Slashdot Mirror


Plutonium Shipment to France on the Way

duesi writes "According to BBC News a British vessel is carrying 140 kg of weapons grade plutonium from the US to France to turn it into nuclear fuel. It doesn't take a nuclear physicist to see that this is a dangerous thing... Similar shipments have happened before, for example in 1999 and 2002 but BBC writes that this is the first time weapon grade plutonium has been shipped ever."

8 of 97 comments (clear)

  1. In other news... by ivan256 · · Score: 4, Insightful

    It doesn't take a nuclear physicist to see that this is a dangerous thing...

    In other news, people do dangerous things every day... Like transport sulfuric acid in train tankers through residential neighborhoods. Some things are dangerous. That's life.

    Environmentalists say it presents a major terrorist target.

    Shouldn't environmentalists be worrying about the environment? How come the article doesn't say anything about *security experts* being worried about this? Couldn't they have found any?

    Greenpeace says the plutonium should be disposed of as nuclear waste to avoid the transport and proliferation risks.

    Right, because being stored in a hole somewere will be safer than reprocessing it and using it. We're much better off with all this weapons grade material sitting around than not existing....

  2. Maybe not the first time. by EnronHaliburton2004 · · Score: 5, Insightful

    this is the first time weapon grade plutonium has been shipped ever

    It's the first time that the PUBLIC knows about it, but isn't necessarily the first time that weapon grade plutonium has been shipped.

    Big difference.

    1. Re:Maybe not the first time. by Tailhook · · Score: 3, Insightful

      It's the first time that the PUBLIC knows about it

      This is hardly the first time the public knew about it. Weapons grade plutonium is shipped about routinely; in weapons.

      We put on boats. We fly it around in aircraft. We haul it in trucks on public roads. Shipping significant quantities of weapons grade plutonium has been routine for over half a century.

      --
      Maw! Fire up the karma burner!
  3. Whats the problem? by Inominate · · Score: 4, Insightful


    Both have a squad of armed police on board from the UK Atomic Energy Agency Constabulary.
    The ships carry naval cannons, have satellite monitoring, twin engines and hull protection.


    These are _armed_ ships, with armed security. An attack on them would require a warship. So north korea or iran or some other nation is going to attack and try and seize this ship? A couple terrorists with guns and a speedboat isn't going to cut it.
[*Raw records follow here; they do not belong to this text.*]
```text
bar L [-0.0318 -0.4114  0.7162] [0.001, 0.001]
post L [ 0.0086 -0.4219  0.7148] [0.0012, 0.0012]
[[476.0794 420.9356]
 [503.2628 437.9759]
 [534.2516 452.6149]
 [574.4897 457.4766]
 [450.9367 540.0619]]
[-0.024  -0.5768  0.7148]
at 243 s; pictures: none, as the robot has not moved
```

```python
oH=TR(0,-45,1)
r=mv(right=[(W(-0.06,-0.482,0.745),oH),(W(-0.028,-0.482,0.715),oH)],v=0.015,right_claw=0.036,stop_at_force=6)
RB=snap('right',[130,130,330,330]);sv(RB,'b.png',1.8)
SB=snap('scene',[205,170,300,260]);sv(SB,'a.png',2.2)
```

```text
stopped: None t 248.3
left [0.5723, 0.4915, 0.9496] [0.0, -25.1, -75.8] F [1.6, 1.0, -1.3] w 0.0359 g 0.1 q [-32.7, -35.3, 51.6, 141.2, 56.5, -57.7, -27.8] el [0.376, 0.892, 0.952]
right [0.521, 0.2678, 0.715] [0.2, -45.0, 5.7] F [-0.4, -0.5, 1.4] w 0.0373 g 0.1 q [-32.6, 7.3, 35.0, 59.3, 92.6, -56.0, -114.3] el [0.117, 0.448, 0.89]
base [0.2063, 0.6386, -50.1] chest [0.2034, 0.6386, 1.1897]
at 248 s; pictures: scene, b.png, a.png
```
    I fail to see how this is any more dangerous than the transportation of any hazardous chemicals, or gold bullion, except it seems to be rather more secure.

    Hooray for sensationalist alarmist stories!

  4. That is the irony, isn't it? by Engineer-Poet · · Score: 3, Insightful
    Greenpeace would rather have the plutonium "disposed of as nuclear waste" while it is still weapons-grade material, rather than truly converted to nuclear waste and made useless for fisson bombs first.

    This is one reason why, despite being an environmentalist, I have little use for today's environmental "movement". The groups who go to great efforts to paint themselves green turn out to be watermelons.

    1. Re:That is the irony, isn't it? by ivan256 · · Score: 2, Insightful

      It's clear what the unspoken meaning is though. They're throwing out red herrings to inderectly support their anti-nuclear power agenda. They don't directly care about potential terrorist threats, they are just anti energy consumption. People like this aren't really environmentalists. Their goal isn't truly to protect the environment, but to enforce a particular lifestyle on others. The members of these organizations have either bought into that policy, are essentially cattle following the group, are horribly misinformed about what is actually best for the environment, or are just plain stupid. Whenever a chance presents it self, the oportunity should be taken to expose groups like greenpeace (and especially greenpeace) as social engineering organizations with goals that are not merely environmental, or in many cases not actualy envorinmental at all. As long as a single person still views what a group like Greenpeace says as credible, there is one too many people believing them.

  5. Re:Penny Henny by RWerp · · Score: 2, Insightful

    The French (and other nations opposing the invasion of Iraq) were not afraid of fighting terrorists (Germany, for example, sent a large contingent to Afghanistan) They just prefer to use other methods than blowing up a functioning state and inviting the terrorists from all over the world for a party.

    --
    "Long run is a misleading guide to current affairs. In the long run we are all dead." (John Maynard Keynes)
  6. Non-nukes know nothing by PickyH3D · · Score: 2, Insightful

    It's funny, the difference between what people in the [nuclear] industry know, and what many of you think you know.